A short spur from the M180 to Scunthorpe, with nothing much to see on the way, the M181 is so short that you have to ask whether it needs its own number at all.
Travelling north from junction 3 of the M180 to a point west of Scunthorpe, the M181 has few features to interest the traveller. It has a free-flowing interchange with its parent motorway; a gentle bend at one point; and views on both sides of flat Lincolnshire fields all the way to the flat horizon. It is now, however, in danger of being extinguished altogether.
If you're building a motorway - and we've all done it - there will be occasions on which it is necessary to provide a short spur road to connect your new highway with some part of the existing road network that is slightly out of reach. Because the little spur inevitably leads to a motorway, it should be a motorway too; otherwise cyclists and horse riders might get to the end and find themselves stuck.

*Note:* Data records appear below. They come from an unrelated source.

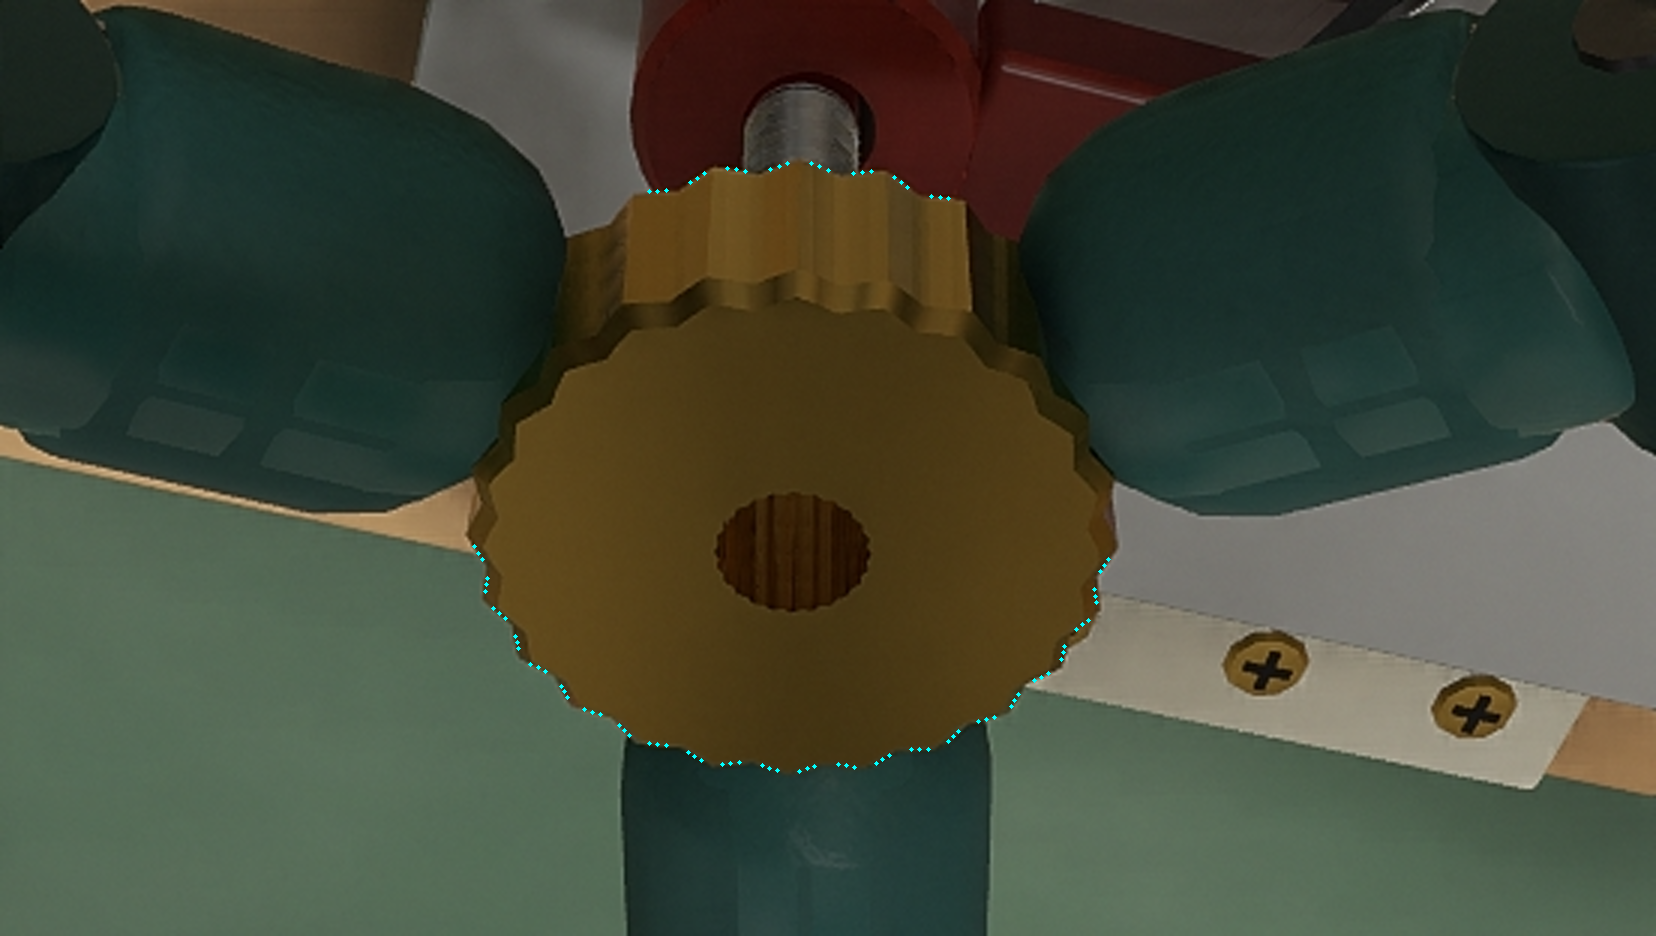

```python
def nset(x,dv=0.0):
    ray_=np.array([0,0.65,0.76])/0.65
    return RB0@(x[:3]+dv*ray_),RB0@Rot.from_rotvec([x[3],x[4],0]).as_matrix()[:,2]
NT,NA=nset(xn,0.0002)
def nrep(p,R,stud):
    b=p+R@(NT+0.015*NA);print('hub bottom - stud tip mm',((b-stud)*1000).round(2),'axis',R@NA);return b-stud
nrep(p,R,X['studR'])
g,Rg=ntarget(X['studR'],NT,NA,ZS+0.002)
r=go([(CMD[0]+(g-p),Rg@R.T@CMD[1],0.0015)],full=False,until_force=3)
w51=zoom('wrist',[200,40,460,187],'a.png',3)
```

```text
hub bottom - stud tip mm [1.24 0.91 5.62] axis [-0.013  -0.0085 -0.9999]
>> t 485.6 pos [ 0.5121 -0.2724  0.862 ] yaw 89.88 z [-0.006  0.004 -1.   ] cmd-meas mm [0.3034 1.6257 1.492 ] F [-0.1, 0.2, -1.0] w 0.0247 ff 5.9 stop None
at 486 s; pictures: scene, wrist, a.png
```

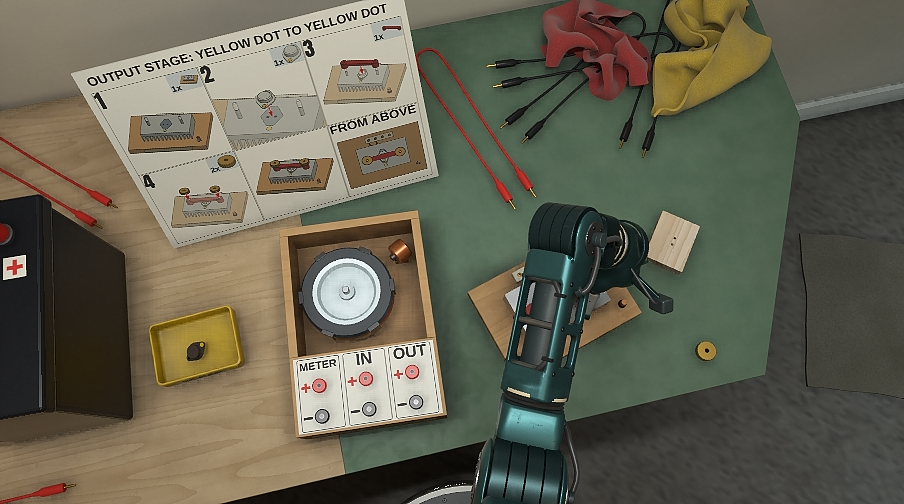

There is, however, no need to number the little spur. It's just part of its parent route, like the little M23 spur near Gatwick or the branch from the M6 to Wigan. It's like a set of extended sliproads.
Every rule has exceptions, of course, especially where motorways are concerned. The M181 is one of them. This little connection from the M180 to the A18 west of Scunthorpe has ideas above its station and, for some reason now concealed by the ragged and threadbare dungarees of history, was granted its own number when other spurs of greater length do perfectly well without.
The M181 stood as a nondescript little spur, whose only indiosyncracy was the fact it had been given its own route number, until 2020 when North Lincolnshire Council took over control of the road from Highways England and began changing it to open up the land to either side as part of their Lincolnshire Lakes development. A new roundabout was built at Brumby Common, cutting the motorway short by almost a mile. Plans are in hand to build another roundabout at the B1450 Burringham Road, which will curtail it further, leaving just a very short motorway connection to the M180. Current plans suggest it will lose its route number at this point.
At the time of writing, however, the M181 has been setting the world of road enthusiasts ablaze, since its orphaned northern section - cut off from the motorway by the new Brumby Common Roundabout - has weirdly kept its motorway status and is now called A1077(M). This new motorway might or might not be permanent, but for now, the M181 appears to have been sliced in half, with the result that one half is still M181 while the other half has taken on a whole new identity of its own.